—¡No vale! ¡Esa no se ha metido en el sapo! —exclamó Jonatán.

—Sí se ha metido —dijo Dara—. Lo que pasa es que se ha colado por debajo y no lo has visto.

—Ni hablar. No intentes tomarnos el pelo, niñata —respondió el primero, indignado, antes de dirigirse a su amigo—. Tu hermana es una tramposa.

Saúl dedicó una mirada de reproche a su hermana pequeña. ¿Por qué había tenido que estropearlo? Con lo que le había costado convencer a su amigo de que la dejara jugar con ellos a las tabas.

—La verdad es que no lo he visto bien —se excusó.

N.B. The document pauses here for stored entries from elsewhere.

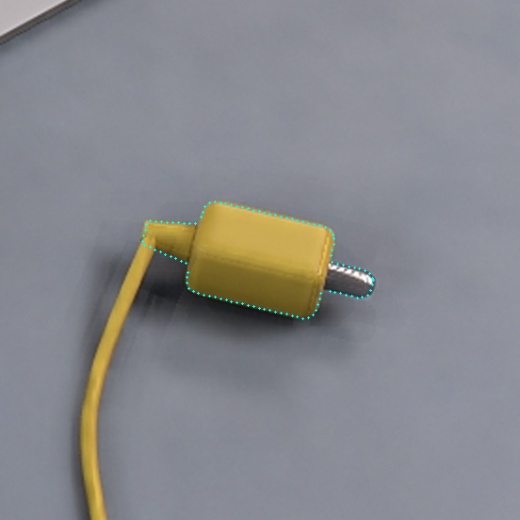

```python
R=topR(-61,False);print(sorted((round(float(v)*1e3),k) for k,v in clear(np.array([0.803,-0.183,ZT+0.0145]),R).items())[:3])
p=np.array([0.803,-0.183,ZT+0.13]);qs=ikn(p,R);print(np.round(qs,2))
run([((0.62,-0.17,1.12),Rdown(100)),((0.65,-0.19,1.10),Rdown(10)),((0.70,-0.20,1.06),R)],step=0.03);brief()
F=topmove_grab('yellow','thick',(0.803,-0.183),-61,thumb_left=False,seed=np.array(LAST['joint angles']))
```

—Pues yo sí, y te digo que esa taba no se ha metido. Esta niña es demasiado torpe para jugar al salto del sapo. Y nosotros ya hace años que superamos la etapa de los Unos y los Doses. No me apetece aburrirme.

—No soy torpe —se defendió Dara mientras volvía a lanzar el hueso al aire como si nada. Antes de que el pequeño astrágalo aterrizara en su mano, logró introducir la última taba en el hueco de su mano contraria y dejó escapar una sonrisa de satisfacción—. Ya está, he ganado.

—Así, cualquiera —le reprochó Jonatán—. No juego más contigo. ¡Tu hermana es odiosa! —gritó furioso hacia Saúl. Entonces cogió las tabas de un puñado y las tiró contra el empedrado del mugriento suelo.

—¡No soy odiosa, imbécil!

—¿Qué es eso? —se extrañó Saúl de pronto.

Alzó la mano para que Dara y Jonatán dejaran de discutir por un segundo mientras aguzaba los oídos. Cuando la pareja por fin prestó atención, oyeron algarabía procedente de más allá del Callejón Oscuro. Más allá incluso de la Buzonera, en dirección al Camino de la Ascensión; gritos, improperios, bramidos que se atropellaban entre sí tratando de ganar protagonismo. Y también un repique de campanas inconfundible.

—¡Han atrapado a un hereje! —se alegró Jonatán—. Vamos al Camino, ¡rápido!

Los tres niños se levantaron de un salto. Aquel era un espectáculo poco frecuente que valía la pena disfrutar de principio a fin; sobre todo la parte del truculento desenlace.

Salieron del callejón Oscuro en un santiamén y descendieron por la calle de los Orines a gran velocidad con las cabelleras grasientas apenas ondeando al viento. Antes de llegar al Camino de la Ascensión se dieron cuenta de que el carro del reo ya había pasado por su tramo, así que tuvieron que tomar el Atajo para desembocar en una parte del recorrido más avanzada. Por suerte, en esta ocasión llegaron a tiempo. La mayoría de los vecinos empezaba a acudir en masa al tañido de la gran campana que colgaba de la jaula para pregonar la captura del hereje. Pero todos los niños de la ciudad, ya fueran ricos o pobres, tenían el privilegio de poder acercarse al prisionero para contemplar en su rostro los terribles efectos del diablo. Así que la muchedumbre no era un problema para ellos.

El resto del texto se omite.